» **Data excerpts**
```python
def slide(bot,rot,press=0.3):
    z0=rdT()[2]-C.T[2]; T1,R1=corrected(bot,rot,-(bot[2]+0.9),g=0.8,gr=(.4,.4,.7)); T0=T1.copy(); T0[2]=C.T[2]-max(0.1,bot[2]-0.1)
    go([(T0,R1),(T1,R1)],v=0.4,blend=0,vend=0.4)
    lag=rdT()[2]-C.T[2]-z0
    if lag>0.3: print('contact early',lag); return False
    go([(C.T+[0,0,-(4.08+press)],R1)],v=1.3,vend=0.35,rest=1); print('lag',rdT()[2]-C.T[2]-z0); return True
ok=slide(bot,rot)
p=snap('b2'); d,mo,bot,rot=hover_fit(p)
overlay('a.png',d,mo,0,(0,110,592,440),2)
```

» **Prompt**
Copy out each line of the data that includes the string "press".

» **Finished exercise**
def slide(bot,rot,press=0.3):
    go([(C.T+[0,0,-(4.08+press)],R1)],v=1.3,vend=0.35,rest=1); print('lag',rdT()[2]-C.T[2]-z0); return True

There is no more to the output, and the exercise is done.